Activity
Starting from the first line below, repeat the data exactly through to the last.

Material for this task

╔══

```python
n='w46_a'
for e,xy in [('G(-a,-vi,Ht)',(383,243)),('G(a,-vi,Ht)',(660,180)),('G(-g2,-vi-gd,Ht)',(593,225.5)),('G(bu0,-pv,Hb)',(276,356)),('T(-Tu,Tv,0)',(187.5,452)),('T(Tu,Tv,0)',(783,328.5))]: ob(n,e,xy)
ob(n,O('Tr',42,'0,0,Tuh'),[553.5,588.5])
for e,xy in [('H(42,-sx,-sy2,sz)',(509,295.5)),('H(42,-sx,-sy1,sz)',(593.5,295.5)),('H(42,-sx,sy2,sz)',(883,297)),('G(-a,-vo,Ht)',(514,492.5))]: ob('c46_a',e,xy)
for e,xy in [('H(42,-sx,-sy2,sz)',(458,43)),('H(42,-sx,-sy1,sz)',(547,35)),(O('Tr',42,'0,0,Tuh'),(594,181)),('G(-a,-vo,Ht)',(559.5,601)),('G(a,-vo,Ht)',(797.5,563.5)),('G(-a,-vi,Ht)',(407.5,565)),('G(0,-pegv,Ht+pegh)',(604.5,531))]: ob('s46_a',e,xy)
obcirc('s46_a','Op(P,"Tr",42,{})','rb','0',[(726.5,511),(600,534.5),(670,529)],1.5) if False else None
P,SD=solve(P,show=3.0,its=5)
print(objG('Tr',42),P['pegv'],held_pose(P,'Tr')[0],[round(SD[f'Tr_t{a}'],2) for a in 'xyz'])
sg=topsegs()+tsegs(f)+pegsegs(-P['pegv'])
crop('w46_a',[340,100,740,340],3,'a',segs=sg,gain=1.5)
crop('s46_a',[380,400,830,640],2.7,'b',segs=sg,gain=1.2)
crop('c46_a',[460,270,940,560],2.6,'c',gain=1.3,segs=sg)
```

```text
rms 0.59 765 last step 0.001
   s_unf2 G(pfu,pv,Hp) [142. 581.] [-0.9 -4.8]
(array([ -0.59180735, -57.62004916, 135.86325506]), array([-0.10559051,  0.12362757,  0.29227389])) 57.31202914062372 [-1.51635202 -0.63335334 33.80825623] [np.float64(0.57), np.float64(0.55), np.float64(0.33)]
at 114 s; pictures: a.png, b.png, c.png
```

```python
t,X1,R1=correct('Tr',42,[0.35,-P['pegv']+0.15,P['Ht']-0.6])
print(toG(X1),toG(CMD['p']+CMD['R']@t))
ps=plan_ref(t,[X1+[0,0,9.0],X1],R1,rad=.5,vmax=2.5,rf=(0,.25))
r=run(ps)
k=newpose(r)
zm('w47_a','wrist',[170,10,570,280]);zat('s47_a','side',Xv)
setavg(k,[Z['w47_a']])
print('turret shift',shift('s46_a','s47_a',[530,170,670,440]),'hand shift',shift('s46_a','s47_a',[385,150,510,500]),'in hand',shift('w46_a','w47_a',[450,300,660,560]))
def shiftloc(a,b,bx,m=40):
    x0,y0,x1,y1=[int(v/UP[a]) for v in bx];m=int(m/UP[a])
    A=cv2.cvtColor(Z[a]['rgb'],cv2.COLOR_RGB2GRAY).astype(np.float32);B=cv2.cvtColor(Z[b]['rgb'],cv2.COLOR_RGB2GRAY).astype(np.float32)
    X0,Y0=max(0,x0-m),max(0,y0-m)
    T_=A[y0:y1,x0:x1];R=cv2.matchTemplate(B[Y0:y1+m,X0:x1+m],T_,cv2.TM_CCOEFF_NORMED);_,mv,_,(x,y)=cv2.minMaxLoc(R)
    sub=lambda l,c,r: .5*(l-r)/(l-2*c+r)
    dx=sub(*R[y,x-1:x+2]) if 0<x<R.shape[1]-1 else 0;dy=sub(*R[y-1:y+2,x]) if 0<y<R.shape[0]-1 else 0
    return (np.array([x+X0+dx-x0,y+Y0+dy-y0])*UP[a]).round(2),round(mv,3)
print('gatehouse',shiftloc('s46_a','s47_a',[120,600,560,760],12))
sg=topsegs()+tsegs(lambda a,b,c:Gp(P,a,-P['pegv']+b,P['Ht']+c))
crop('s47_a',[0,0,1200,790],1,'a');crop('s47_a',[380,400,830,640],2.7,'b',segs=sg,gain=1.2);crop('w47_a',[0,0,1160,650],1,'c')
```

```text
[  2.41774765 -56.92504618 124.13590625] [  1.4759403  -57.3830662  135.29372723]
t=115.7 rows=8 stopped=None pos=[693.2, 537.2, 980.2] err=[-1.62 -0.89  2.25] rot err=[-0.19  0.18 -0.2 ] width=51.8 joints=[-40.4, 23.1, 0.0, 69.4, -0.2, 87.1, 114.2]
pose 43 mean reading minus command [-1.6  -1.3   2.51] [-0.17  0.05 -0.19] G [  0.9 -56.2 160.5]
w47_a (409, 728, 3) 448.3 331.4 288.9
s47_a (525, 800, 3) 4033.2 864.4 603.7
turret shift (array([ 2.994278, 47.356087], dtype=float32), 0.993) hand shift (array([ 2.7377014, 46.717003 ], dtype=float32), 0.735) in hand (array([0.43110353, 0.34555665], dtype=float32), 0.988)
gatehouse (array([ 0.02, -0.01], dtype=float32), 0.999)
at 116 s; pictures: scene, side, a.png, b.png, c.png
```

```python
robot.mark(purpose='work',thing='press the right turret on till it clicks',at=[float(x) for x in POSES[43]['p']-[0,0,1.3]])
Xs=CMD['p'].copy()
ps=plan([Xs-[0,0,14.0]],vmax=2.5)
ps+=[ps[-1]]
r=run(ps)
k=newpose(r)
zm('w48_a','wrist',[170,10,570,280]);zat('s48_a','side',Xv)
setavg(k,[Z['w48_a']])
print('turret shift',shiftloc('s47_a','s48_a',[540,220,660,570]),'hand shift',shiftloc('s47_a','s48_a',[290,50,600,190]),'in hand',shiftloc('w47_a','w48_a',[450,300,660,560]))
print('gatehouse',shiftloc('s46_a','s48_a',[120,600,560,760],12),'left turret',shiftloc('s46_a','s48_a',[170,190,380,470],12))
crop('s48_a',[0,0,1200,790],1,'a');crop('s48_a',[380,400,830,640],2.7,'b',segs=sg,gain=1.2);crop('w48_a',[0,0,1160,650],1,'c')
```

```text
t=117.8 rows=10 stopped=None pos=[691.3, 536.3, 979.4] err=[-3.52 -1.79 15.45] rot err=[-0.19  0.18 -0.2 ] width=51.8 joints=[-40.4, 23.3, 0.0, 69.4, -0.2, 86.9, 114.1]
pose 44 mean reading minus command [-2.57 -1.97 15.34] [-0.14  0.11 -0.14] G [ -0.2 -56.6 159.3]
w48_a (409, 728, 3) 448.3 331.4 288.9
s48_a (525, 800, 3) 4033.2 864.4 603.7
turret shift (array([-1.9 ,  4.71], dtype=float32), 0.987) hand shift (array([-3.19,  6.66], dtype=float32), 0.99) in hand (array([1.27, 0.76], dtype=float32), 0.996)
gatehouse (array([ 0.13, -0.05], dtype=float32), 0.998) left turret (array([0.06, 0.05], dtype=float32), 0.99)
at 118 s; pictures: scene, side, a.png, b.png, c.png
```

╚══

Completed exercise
```python
n='w46_a'
for e,xy in [('G(-a,-vi,Ht)',(383,243)),('G(a,-vi,Ht)',(660,180)),('G(-g2,-vi-gd,Ht)',(593,225.5)),('G(bu0,-pv,Hb)',(276,356)),('T(-Tu,Tv,0)',(187.5,452)),('T(Tu,Tv,0)',(783,328.5))]: ob(n,e,xy)
ob(n,O('Tr',42,'0,0,Tuh'),[553.5,588.5])
for e,xy in [('H(42,-sx,-sy2,sz)',(509,295.5)),('H(42,-sx,-sy1,sz)',(593.5,295.5)),('H(42,-sx,sy2,sz)',(883,297)),('G(-a,-vo,Ht)',(514,492.5))]: ob('c46_a',e,xy)
for e,xy in [('H(42,-sx,-sy2,sz)',(458,43)),('H(42,-sx,-sy1,sz)',(547,35)),(O('Tr',42,'0,0,Tuh'),(594,181)),('G(-a,-vo,Ht)',(559.5,601)),('G(a,-vo,Ht)',(797.5,563.5)),('G(-a,-vi,Ht)',(407.5,565)),('G(0,-pegv,Ht+pegh)',(604.5,531))]: ob('s46_a',e,xy)
obcirc('s46_a','Op(P,"Tr",42,{})','rb','0',[(726.5,511),(600,534.5),(670,529)],1.5) if False else None
P,SD=solve(P,show=3.0,its=5)
print(objG('Tr',42),P['pegv'],held_pose(P,'Tr')[0],[round(SD[f'Tr_t{a}'],2) for a in 'xyz'])
sg=topsegs()+tsegs(f)+pegsegs(-P['pegv'])
crop('w46_a',[340,100,740,340],3,'a',segs=sg,gain=1.5)
crop('s46_a',[380,400,830,640],2.7,'b',segs=sg,gain=1.2)
crop('c46_a',[460,270,940,560],2.6,'c',gain=1.3,segs=sg)
```

```text
rms 0.59 765 last step 0.001
   s_unf2 G(pfu,pv,Hp) [142. 581.] [-0.9 -4.8]
(array([ -0.59180735, -57.62004916, 135.86325506]), array([-0.10559051,  0.12362757,  0.29227389])) 57.31202914062372 [-1.51635202 -0.63335334 33.80825623] [np.float64(0.57), np.float64(0.55), np.float64(0.33)]
at 114 s; pictures: a.png, b.png, c.png
```

```python
t,X1,R1=correct('Tr',42,[0.35,-P['pegv']+0.15,P['Ht']-0.6])
print(toG(X1),toG(CMD['p']+CMD['R']@t))
ps=plan_ref(t,[X1+[0,0,9.0],X1],R1,rad=.5,vmax=2.5,rf=(0,.25))
r=run(ps)
k=newpose(r)
zm('w47_a','wrist',[170,10,570,280]);zat('s47_a','side',Xv)
setavg(k,[Z['w47_a']])
print('turret shift',shift('s46_a','s47_a',[530,170,670,440]),'hand shift',shift('s46_a','s47_a',[385,150,510,500]),'in hand',shift('w46_a','w47_a',[450,300,660,560]))
def shiftloc(a,b,bx,m=40):
    x0,y0,x1,y1=[int(v/UP[a]) for v in bx];m=int(m/UP[a])
    A=cv2.cvtColor(Z[a]['rgb'],cv2.COLOR_RGB2GRAY).astype(np.float32);B=cv2.cvtColor(Z[b]['rgb'],cv2.COLOR_RGB2GRAY).astype(np.float32)
    X0,Y0=max(0,x0-m),max(0,y0-m)
    T_=A[y0:y1,x0:x1];R=cv2.matchTemplate(B[Y0:y1+m,X0:x1+m],T_,cv2.TM_CCOEFF_NORMED);_,mv,_,(x,y)=cv2.minMaxLoc(R)
    sub=lambda l,c,r: .5*(l-r)/(l-2*c+r)
    dx=sub(*R[y,x-1:x+2]) if 0<x<R.shape[1]-1 else 0;dy=sub(*R[y-1:y+2,x]) if 0<y<R.shape[0]-1 else 0
    return (np.array([x+X0+dx-x0,y+Y0+dy-y0])*UP[a]).round(2),round(mv,3)
print('gatehouse',shiftloc('s46_a','s47_a',[120,600,560,760],12))
sg=topsegs()+tsegs(lambda a,b,c:Gp(P,a,-P['pegv']+b,P['Ht']+c))
crop('s47_a',[0,0,1200,790],1,'a');crop('s47_a',[380,400,830,640],2.7,'b',segs=sg,gain=1.2);crop('w47_a',[0,0,1160,650],1,'c')
```

```text
[  2.41774765 -56.92504618 124.13590625] [  1.4759403  -57.3830662  135.29372723]
t=115.7 rows=8 stopped=None pos=[693.2, 537.2, 980.2] err=[-1.62 -0.89  2.25] rot err=[-0.19  0.18 -0.2 ] width=51.8 joints=[-40.4, 23.1, 0.0, 69.4, -0.2, 87.1, 114.2]
pose 43 mean reading minus command [-1.6  -1.3   2.51] [-0.17  0.05 -0.19] G [  0.9 -56.2 160.5]
w47_a (409, 728, 3) 448.3 331.4 288.9
s47_a (525, 800, 3) 4033.2 864.4 603.7
turret shift (array([ 2.994278, 47.356087], dtype=float32), 0.993) hand shift (array([ 2.7377014, 46.717003 ], dtype=float32), 0.735) in hand (array([0.43110353, 0.34555665], dtype=float32), 0.988)
gatehouse (array([ 0.02, -0.01], dtype=float32), 0.999)
at 116 s; pictures: scene, side, a.png, b.png, c.png
```

```python
robot.mark(purpose='work',thing='press the right turret on till it clicks',at=[float(x) for x in POSES[43]['p']-[0,0,1.3]])
Xs=CMD['p'].copy()
ps=plan([Xs-[0,0,14.0]],vmax=2.5)
ps+=[ps[-1]]
r=run(ps)
k=newpose(r)
zm('w48_a','wrist',[170,10,570,280]);zat('s48_a','side',Xv)
setavg(k,[Z['w48_a']])
print('turret shift',shiftloc('s47_a','s48_a',[540,220,660,570]),'hand shift',shiftloc('s47_a','s48_a',[290,50,600,190]),'in hand',shiftloc('w47_a','w48_a',[450,300,660,560]))
print('gatehouse',shiftloc('s46_a','s48_a',[120,600,560,760],12),'left turret',shiftloc('s46_a','s48_a',[170,190,380,470],12))
crop('s48_a',[0,0,1200,790],1,'a');crop('s48_a',[380,400,830,640],2.7,'b',segs=sg,gain=1.2);crop('w48_a',[0,0,1160,650],1,'c')
```

```text
t=117.8 rows=10 stopped=None pos=[691.3, 536.3, 979.4] err=[-3.52 -1.79 15.45] rot err=[-0.19  0.18 -0.2 ] width=51.8 joints=[-40.4, 23.3, 0.0, 69.4, -0.2, 86.9, 114.1]
pose 44 mean reading minus command [-2.57 -1.97 15.34] [-0.14  0.11 -0.14] G [ -0.2 -56.6 159.3]
w48_a (409, 728, 3) 448.3 331.4 288.9
s48_a (525, 800, 3) 4033.2 864.4 603.7
turret shift (array([-1.9 ,  4.71], dtype=float32), 0.987) hand shift (array([-3.19,  6.66], dtype=float32), 0.99) in hand (array([1.27, 0.76], dtype=float32), 0.996)
gatehouse (array([ 0.13, -0.05], dtype=float32), 0.998) left turret (array([0.06, 0.05], dtype=float32), 0.99)
at 118 s; pictures: scene, side, a.png, b.png, c.png
```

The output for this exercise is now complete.